Con las pesetas que junté el día de mi primera comunión me compré un cromo de los grandes de Quincoces, que jugaba de defensa en el Alavés. Una estampa nada religiosa pero sí propia de una afición, el fútbol, que ha formado parte de nuestra formación y entrenamiento como personas, que cuando niños nos dedicábamos a coleccionar álbumes con las caras de todos los futbolistas de Primera División y a jugar a la pelota todas las tardes de nuestra vida. Antes de los móviles y de las redes sociales, cuando estábamos delgados y secos. Ahora que el Córdoba ha pasado en seis años de Primera a Cuarta división, se ha quedado sin ciudad deportiva, estamos jugando la Eurocopa y algunos grandes escritores publican novelas sobre ese deporte he paseado por ese nuevo Ciudad Jardín, al lado de la autovía, lleno de pisos por vender. Y he visto cómo aquellos andurriales casi descampados de las pistas de tenis de El Cordobés, donde nos despertábamos casi todas las mañanas moviendo las raquetas, ahora es una zona entre comercial, gastronómica y deportiva, llena de jóvenes jugando al fútbol sobre un verde y atractivo césped. Que sólo piensan en esos momentos en hacer deporte y ganar el partido. La mejor solución a una tarde en la que la cabeza mezclaba muchas más opciones.

Y se me han venido encima aquellos encuentros en campos de tierra, donde si te caías las rodillas te avisaban con la sangre de que había que tener cuidado. Aunque fueran estadios oficiales, como el San Eulogio del Campo de la Verdad donde los Rojos ‘66 lucíamos camiseta de ese color, no sé si por estética o por protesta. Una plancha en mi pie izquierdo -afortunadamente no me corrigieron en los pies ser zurdo- me rompió el dedo gordo, que me curaron en el Hospital de Agudos, actual Facultad de Filosofía y Letras. La mayoría no jugábamos bien, pero corríamos detrás de la pelota, o la parábamos, que a los malos nos ponían casi siempre de porteros. Sobre todo en la Ermita de mi pueblo, Villaralto, un campo de tierra que se llenaba de vida después de la escuela, con los chiquillos jugando al fútbol o haciendo bolas de piedra, y las mujeres con sus cántaros en la cabeza después de haberlos llenado de agua en el pozo Los Bueyes.

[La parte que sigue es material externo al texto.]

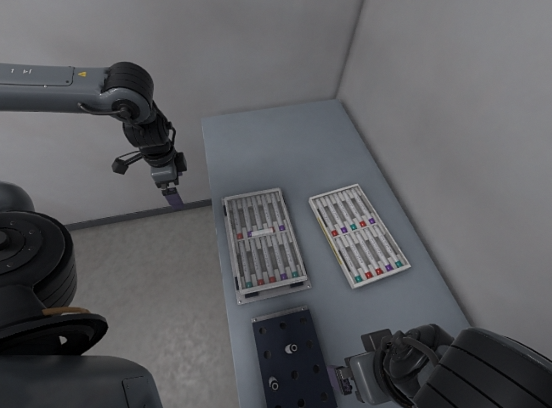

Hago ahora recuento y me doy cuenta de que sin ser ni auténtico aficionado, ni mucho menos buen jugador, las tardes de mi niñez y primera juventud han estado ocupadas por el fútbol. O en los patios de recreo, o en las minas de la calle Rosales de mi pueblo, donde echábamos partidos de calle contra calle y nos jugábamos trofeos que nos hacían en una carpintería. O en La Fábrica, que he ido a verla estos días, donde jugaba con mi amigo Paco Torrico en un campo muy chico. Casi todo se ha convertido en una frondosa higuera de miles de pájaros donde sobresale la arquitectura de aquel edificio en el que la harina convertía la calle Real en el bendito camino del pueblo hacia su industria. Es la explicación de los juegos de la mayoría de las tardes de nuestra vida, que también compartían nombre de pitila, Sevilla eléctrica, la piola, el pinchote, la cadena o la bola la corría. Por eso cuando el fútbol se convierte casi en el secreto de un negocio, en las ganas de invertir de los árabes o de Florentino Pérez, los que sentimos el fútbol como los niños nos vemos de otra galaxia. Como el cordobesismo y las bufandas blanquiverdes de los aficionados que han vivido las tardes de los domingos con el olor a ovas, a las algas verdes del cercano Guadalquivir, donde Cayetano Re, Josu Ortuondo, Escalante o Perico Campos le pusieron empeño, pundonor y pasión a los colores del Córdoba, aunque el ambiente no fuese de Primera División. Como una nación entera, España por ejemplo, se puso de acuerdo en aplaudir el color de su selección, La Roja, que en este siglo ha sabido hacer de intermediaria con sus triunfos en el Mundial de 2010 y sus eurocopas de 2008 y 2012. El del fútbol puede ser un mundo tan inocente como las tardes de la niñez y tan canalla como los negocios sucios de empresarios tramposos. Y a veces, casi tan incomprensible como los sueldos sin límite de futbolistas de élite. Pero tan atractivo y necesario como un Barça-Madrid en el Kariba de Pedro José o en el Versus de Dani. Con el Córdoba hemos subido en avión hasta la Barcelona del Noucamp de Messi en la Copa del Rey y bajado a esos campos casi de rastrojos de la Cuarta División. Y con aquel celebrado Mundialito de Los Pedroches recorrimos con el fútbol domingos por la tarde de ensueño.